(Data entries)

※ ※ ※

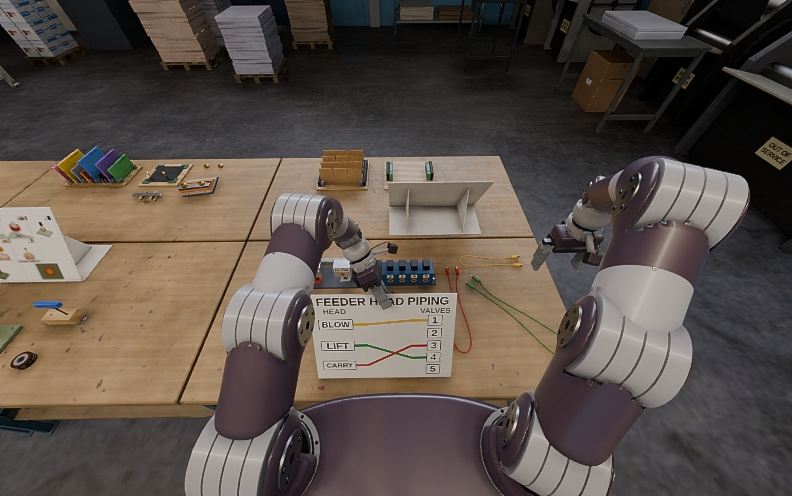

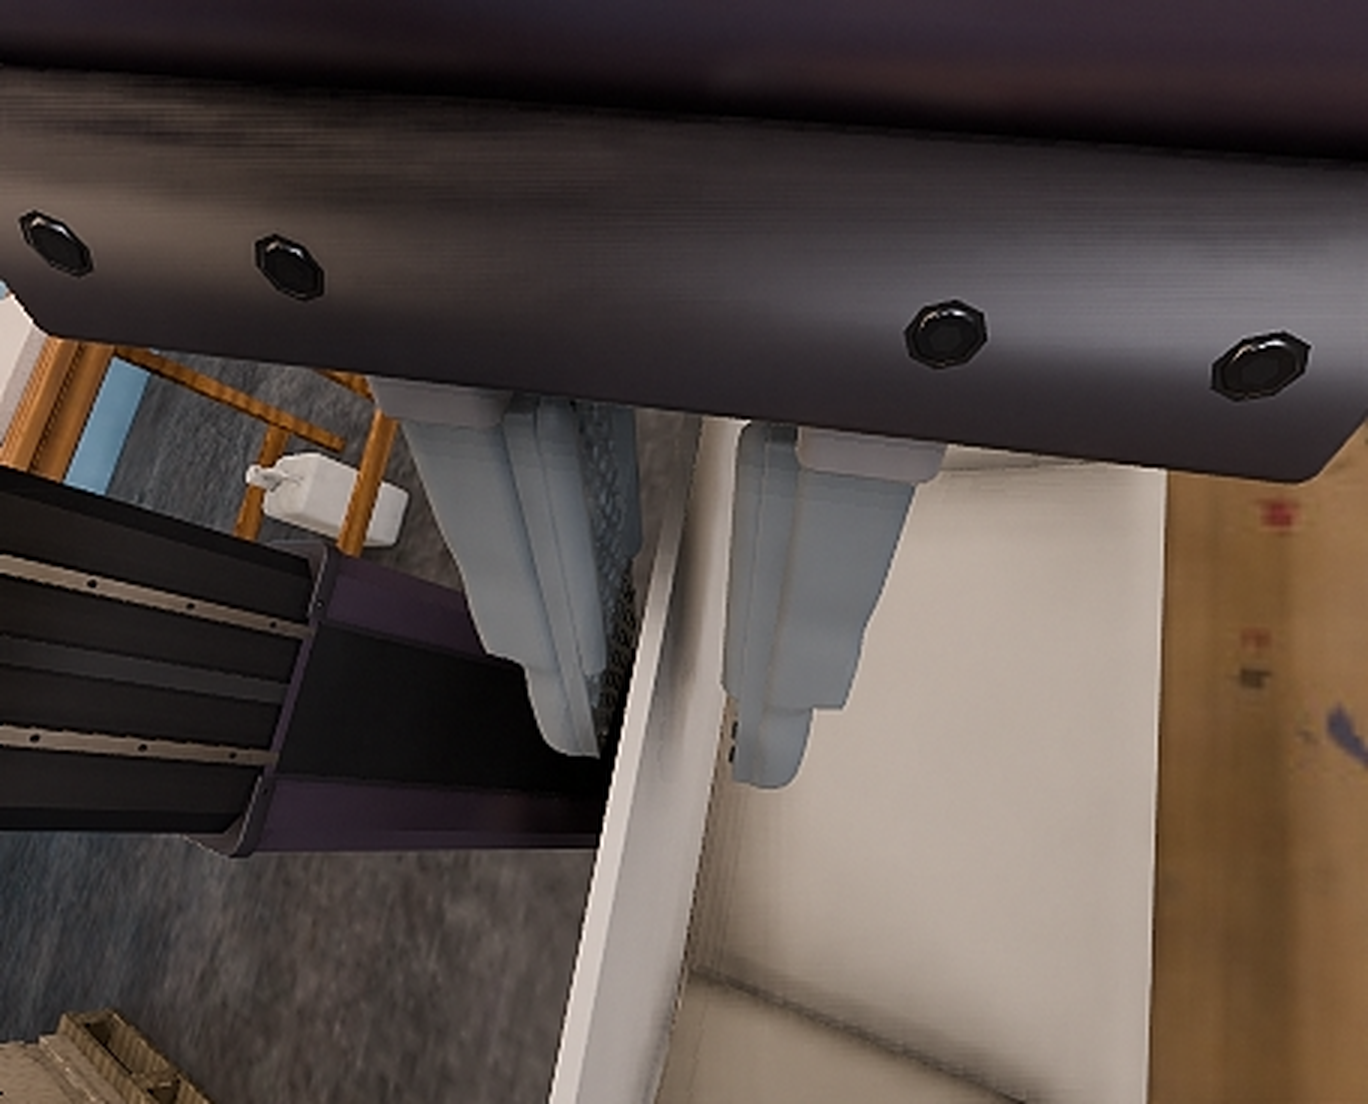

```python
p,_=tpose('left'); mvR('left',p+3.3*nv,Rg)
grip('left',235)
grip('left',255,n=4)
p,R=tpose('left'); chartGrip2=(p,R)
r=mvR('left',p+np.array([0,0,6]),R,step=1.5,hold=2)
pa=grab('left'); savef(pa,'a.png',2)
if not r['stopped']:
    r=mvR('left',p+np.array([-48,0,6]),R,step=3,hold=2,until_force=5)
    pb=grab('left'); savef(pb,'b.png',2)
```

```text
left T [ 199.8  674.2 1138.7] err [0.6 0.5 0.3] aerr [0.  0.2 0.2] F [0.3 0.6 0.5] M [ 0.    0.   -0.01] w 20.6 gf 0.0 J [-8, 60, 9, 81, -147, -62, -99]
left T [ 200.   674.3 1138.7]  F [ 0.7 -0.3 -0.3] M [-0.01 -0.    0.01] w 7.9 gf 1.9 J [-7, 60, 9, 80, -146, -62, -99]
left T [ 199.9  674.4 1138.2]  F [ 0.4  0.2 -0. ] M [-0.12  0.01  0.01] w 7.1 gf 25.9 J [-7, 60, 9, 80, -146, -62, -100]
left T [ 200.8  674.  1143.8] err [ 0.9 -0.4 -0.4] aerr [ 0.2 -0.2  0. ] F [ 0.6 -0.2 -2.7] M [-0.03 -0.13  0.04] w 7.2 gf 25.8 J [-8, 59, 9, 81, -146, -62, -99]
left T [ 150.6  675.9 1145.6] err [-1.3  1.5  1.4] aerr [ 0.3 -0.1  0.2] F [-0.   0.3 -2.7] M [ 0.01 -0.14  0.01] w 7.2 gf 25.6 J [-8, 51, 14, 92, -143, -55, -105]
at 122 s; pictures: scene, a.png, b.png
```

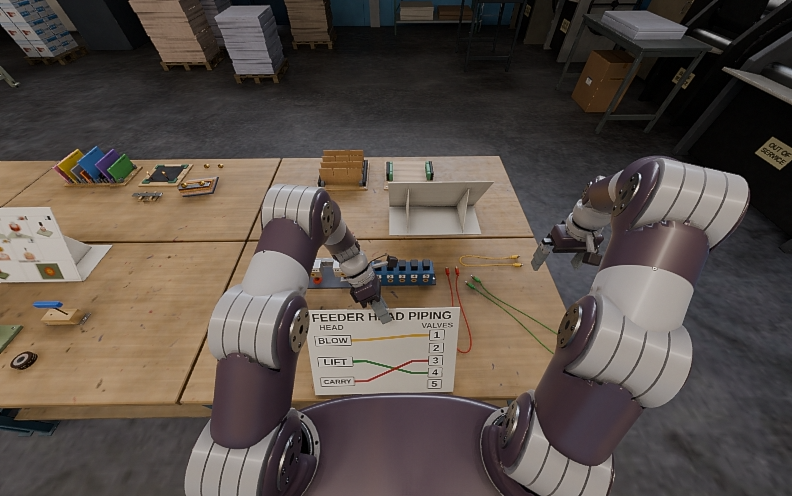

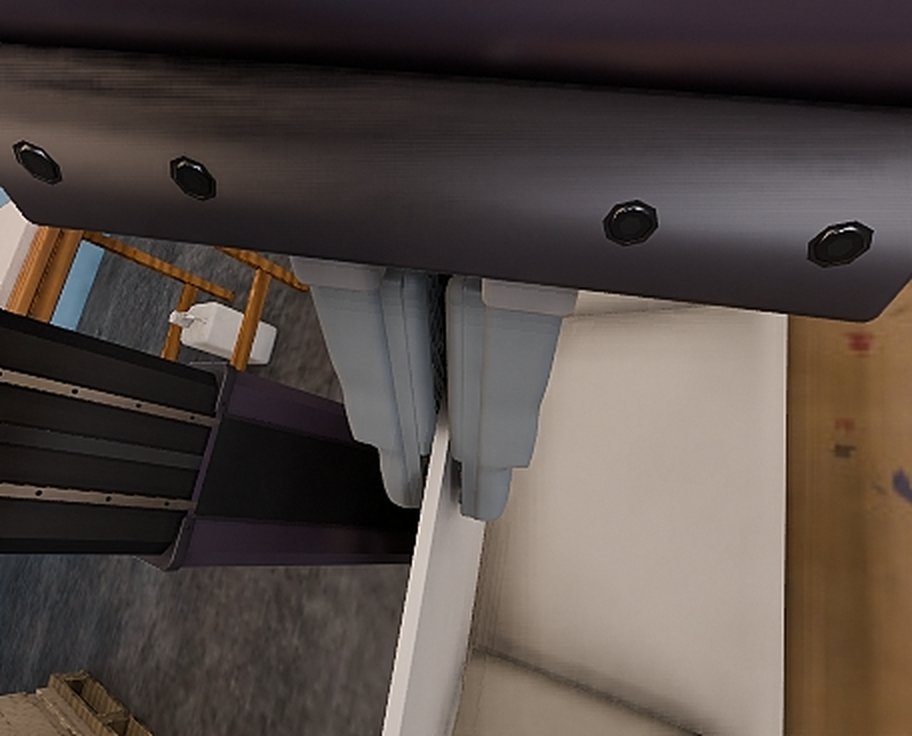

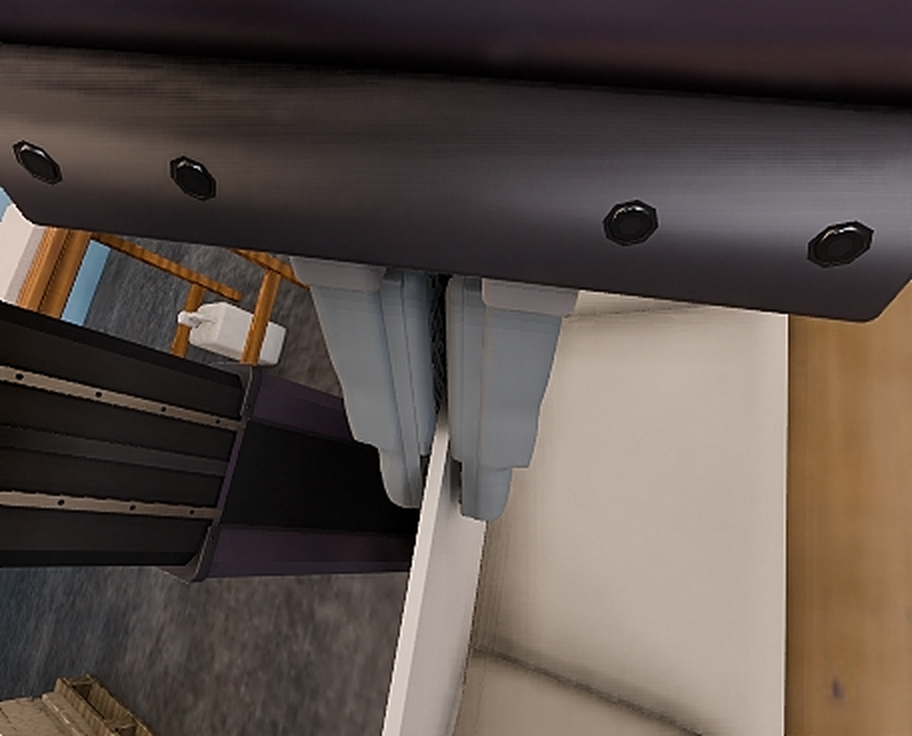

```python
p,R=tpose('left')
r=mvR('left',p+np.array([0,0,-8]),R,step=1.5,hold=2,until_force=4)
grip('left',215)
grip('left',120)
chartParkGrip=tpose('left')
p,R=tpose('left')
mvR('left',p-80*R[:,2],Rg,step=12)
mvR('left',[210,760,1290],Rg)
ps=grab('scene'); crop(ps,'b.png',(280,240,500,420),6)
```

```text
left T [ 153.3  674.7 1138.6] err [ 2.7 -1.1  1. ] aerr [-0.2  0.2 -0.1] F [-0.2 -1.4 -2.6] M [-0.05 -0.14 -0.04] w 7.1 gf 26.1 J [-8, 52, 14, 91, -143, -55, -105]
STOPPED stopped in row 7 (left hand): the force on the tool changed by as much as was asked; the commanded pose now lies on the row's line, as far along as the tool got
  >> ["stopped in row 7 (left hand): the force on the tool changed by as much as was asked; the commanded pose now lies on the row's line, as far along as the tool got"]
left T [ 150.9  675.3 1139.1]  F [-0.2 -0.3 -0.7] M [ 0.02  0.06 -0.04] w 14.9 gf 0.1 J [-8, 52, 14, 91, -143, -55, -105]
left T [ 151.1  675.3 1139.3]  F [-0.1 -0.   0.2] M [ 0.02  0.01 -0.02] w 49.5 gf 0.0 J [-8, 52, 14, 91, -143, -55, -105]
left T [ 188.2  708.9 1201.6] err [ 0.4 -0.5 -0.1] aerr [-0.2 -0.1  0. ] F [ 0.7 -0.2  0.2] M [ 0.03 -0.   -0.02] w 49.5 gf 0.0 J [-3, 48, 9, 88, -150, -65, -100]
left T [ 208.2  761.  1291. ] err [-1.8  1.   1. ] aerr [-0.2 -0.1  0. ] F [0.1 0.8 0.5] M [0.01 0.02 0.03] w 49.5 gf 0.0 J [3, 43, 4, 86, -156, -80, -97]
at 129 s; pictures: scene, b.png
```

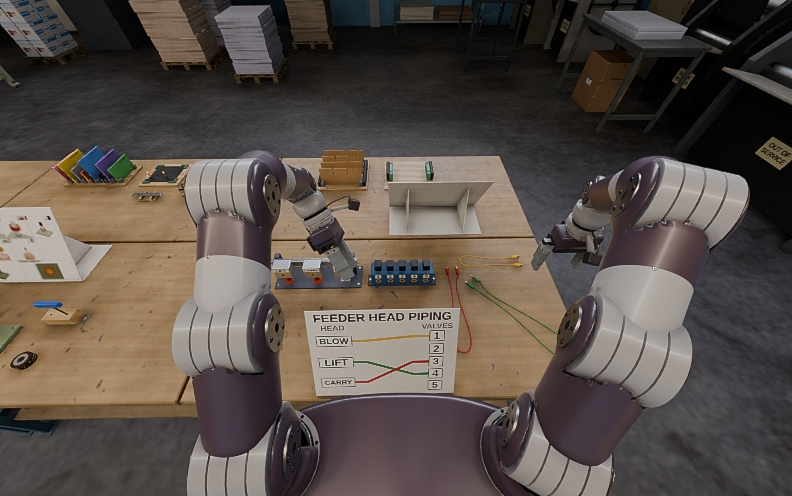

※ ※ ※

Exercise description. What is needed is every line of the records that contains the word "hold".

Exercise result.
r=mvR('left',p+np.array([0,0,6]),R,step=1.5,hold=2)
    r=mvR('left',p+np.array([-48,0,6]),R,step=3,hold=2,until_force=5)
r=mvR('left',p+np.array([0,0,-8]),R,step=1.5,hold=2,until_force=4)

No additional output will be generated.